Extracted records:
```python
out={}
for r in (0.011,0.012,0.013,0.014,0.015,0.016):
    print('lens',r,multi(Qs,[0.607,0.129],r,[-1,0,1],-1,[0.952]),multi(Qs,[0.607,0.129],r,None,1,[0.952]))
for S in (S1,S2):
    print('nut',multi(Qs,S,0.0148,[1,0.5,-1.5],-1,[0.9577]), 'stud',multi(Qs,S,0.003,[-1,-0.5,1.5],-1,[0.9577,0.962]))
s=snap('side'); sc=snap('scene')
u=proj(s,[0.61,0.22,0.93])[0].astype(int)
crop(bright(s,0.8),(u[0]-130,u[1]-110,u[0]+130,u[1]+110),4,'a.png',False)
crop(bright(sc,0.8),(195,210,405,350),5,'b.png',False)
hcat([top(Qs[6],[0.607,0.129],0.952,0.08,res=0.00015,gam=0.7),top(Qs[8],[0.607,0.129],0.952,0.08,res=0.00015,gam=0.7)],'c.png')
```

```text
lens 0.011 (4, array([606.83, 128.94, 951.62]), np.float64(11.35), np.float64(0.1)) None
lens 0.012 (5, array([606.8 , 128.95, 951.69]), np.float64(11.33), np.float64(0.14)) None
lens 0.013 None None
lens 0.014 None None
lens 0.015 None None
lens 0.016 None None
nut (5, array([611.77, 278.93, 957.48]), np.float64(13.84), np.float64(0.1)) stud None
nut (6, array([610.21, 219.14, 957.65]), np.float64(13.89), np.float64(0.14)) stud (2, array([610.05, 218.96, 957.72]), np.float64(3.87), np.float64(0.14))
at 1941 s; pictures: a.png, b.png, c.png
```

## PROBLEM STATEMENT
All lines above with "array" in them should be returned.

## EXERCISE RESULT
lens 0.011 (4, array([606.83, 128.94, 951.62]), np.float64(11.35), np.float64(0.1)) None
lens 0.012 (5, array([606.8 , 128.95, 951.69]), np.float64(11.33), np.float64(0.14)) None
nut (5, array([611.77, 278.93, 957.48]), np.float64(13.84), np.float64(0.1)) stud None
nut (6, array([610.21, 219.14, 957.65]), np.float64(13.89), np.float64(0.14)) stud (2, array([610.05, 218.96, 957.72]), np.float64(3.87), np.float64(0.14))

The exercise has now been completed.